1. The phosphate that stays on land cycles between
organisms and the soil.
2. Plants absorb phosphate from the soil or from water and bind the phosphate into organic
compounds.
3. Organic phosphate moves through the food web, from producers to consumers, and to the rest
of the ecosystem.
Nutrient Limitation
¨ Primary productivity is the rate at which organic matter is created by producers.
¨ The amount of available nutrients controls the primary productivity
of an ecosystem.
¨ If a nutrient is in short supply, it will limit an organism’s
growth.
¨ A limiting nutrient is a single nutrient that is scarce or cycles very slowly.
¨ Farmers apply fertilizers to their crops to boost their productivity.
¨ Fertilizers contain three important nutrients:
Ø nitrogen
Ø phosphorus
Ø potassium
¨ These nutrients help plants grow larger and more quickly.

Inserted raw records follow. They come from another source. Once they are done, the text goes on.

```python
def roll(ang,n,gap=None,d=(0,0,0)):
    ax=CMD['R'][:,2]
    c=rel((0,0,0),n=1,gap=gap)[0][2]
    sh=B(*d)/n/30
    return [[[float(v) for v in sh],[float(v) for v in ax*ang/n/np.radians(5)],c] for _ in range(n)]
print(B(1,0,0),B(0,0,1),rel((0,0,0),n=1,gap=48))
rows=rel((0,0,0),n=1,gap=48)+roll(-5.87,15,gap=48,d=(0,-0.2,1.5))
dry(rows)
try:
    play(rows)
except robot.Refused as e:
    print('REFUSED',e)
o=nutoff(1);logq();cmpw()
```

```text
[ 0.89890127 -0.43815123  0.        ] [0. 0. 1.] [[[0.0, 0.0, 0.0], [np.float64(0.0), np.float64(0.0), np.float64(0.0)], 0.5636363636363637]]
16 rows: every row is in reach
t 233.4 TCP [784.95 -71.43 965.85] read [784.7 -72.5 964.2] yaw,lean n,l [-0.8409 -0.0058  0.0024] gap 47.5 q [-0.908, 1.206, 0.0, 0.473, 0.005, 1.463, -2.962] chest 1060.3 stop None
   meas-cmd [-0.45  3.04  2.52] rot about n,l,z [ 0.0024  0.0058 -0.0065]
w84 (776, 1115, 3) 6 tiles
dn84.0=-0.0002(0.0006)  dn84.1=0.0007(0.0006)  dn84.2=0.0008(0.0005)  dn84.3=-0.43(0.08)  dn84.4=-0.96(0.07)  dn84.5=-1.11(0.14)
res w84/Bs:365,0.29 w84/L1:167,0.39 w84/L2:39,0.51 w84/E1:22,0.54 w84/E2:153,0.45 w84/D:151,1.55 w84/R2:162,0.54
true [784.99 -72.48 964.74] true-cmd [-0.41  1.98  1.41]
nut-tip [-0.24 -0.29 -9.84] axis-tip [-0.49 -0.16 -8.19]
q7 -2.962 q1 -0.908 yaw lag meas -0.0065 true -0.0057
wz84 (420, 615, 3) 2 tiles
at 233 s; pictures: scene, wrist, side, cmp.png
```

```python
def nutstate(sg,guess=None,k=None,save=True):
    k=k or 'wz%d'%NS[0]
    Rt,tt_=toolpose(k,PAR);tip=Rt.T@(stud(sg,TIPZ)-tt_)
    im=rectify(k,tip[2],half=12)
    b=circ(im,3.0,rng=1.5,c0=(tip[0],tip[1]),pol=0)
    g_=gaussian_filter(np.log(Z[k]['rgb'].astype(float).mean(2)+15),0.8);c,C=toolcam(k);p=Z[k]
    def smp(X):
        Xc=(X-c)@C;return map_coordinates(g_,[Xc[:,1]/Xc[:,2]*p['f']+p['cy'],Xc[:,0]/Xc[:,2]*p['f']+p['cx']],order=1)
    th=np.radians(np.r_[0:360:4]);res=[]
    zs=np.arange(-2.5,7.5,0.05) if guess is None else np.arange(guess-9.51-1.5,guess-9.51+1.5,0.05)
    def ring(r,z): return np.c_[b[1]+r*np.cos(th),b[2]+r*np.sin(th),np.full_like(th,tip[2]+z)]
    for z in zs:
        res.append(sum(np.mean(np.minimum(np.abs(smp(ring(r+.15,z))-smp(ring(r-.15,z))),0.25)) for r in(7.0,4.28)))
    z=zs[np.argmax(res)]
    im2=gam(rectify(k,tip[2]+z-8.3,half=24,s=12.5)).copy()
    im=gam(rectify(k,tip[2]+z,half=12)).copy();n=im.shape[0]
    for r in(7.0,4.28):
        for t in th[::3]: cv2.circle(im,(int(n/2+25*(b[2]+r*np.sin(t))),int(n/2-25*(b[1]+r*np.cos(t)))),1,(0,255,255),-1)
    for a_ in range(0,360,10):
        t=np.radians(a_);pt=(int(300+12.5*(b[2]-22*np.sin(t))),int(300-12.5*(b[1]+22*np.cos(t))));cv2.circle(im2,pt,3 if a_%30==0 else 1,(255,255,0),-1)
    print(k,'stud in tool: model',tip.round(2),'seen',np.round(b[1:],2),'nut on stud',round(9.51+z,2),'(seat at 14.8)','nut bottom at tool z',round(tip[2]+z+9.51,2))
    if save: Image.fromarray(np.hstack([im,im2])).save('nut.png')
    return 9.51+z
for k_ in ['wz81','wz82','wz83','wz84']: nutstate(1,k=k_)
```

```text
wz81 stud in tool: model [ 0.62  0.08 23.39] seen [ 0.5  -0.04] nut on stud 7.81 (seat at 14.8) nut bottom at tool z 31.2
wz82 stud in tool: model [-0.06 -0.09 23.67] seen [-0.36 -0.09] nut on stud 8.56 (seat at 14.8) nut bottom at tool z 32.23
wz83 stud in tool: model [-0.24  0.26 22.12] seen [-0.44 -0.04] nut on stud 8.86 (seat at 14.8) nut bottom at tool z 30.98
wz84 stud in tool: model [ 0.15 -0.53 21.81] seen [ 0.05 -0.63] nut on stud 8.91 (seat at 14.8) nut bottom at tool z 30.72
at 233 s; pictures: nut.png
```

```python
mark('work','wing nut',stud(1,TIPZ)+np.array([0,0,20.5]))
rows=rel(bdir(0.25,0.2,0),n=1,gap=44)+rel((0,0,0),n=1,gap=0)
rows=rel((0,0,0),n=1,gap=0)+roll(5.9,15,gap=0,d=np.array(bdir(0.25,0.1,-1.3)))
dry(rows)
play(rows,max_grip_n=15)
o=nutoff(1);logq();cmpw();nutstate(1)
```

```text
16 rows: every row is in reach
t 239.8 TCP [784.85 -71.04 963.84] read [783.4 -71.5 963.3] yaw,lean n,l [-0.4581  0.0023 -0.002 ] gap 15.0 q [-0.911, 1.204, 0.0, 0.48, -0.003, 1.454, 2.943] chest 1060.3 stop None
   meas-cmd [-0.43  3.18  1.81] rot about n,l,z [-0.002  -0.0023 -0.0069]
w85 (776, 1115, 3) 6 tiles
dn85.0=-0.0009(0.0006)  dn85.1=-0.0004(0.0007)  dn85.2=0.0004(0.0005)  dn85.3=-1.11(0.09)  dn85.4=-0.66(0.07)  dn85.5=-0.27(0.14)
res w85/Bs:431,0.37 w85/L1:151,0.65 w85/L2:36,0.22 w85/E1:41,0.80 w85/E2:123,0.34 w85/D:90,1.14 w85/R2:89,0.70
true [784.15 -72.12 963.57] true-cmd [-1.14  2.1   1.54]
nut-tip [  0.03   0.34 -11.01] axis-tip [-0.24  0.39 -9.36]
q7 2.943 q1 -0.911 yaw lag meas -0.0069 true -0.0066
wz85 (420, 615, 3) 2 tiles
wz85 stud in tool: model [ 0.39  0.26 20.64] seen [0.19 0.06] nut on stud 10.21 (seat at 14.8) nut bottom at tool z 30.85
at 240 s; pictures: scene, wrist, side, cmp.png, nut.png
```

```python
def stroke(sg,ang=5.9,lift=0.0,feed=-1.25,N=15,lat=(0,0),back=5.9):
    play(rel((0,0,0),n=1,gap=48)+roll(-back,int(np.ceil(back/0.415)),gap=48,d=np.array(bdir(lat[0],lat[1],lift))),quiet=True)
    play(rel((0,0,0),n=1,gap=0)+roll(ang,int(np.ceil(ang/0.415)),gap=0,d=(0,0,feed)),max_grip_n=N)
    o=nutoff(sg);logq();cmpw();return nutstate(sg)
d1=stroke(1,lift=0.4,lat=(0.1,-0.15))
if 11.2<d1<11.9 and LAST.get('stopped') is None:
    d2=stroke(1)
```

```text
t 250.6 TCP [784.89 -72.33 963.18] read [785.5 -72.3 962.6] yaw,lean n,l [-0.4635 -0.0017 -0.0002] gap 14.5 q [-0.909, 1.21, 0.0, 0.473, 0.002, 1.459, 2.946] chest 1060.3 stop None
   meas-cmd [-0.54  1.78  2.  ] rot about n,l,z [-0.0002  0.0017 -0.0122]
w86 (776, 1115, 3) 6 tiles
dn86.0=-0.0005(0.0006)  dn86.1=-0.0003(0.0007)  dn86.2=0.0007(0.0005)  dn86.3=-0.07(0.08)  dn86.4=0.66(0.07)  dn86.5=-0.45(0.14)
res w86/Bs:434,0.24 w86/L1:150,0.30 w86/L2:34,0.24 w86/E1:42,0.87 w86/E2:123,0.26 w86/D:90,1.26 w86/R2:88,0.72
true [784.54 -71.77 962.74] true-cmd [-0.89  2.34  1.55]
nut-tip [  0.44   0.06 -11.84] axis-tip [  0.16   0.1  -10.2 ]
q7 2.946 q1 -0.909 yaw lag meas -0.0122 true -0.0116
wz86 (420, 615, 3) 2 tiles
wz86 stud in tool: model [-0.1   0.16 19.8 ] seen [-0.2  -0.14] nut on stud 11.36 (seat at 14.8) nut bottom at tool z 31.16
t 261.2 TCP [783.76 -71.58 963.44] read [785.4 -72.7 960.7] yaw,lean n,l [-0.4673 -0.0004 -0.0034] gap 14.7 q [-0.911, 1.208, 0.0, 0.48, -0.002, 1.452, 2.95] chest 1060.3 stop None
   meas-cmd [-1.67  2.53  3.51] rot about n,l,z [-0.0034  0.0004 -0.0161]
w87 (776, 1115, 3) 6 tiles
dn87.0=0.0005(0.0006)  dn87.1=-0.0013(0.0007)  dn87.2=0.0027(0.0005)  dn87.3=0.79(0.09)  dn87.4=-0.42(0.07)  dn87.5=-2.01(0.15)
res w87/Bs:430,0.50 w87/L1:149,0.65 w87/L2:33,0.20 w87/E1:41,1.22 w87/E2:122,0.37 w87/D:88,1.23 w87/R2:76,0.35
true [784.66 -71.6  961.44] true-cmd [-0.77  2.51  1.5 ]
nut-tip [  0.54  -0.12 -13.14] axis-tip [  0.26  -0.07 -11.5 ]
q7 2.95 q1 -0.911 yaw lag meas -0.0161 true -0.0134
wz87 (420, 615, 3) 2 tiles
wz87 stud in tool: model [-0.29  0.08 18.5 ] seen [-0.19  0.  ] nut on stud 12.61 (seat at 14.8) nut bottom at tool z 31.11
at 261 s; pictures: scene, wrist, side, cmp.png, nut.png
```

¨ Areas where limiting nutrient occur:
v open oceans – nitrogen
v oceans – iron and silica
v streams, lakes and freshwater environments – phosphorus
¨ When an aquatic system receives a large amount of a limiting factor
– runoff from a heavily fertilized field – an immediate increase in the amount of algae and other producers occurs
resulting in an algal
bloom.
¨ The producers grow and reproduce quickly and if there are not enough
consumers to eat the excess algae, the surface of the water may become covered with algae.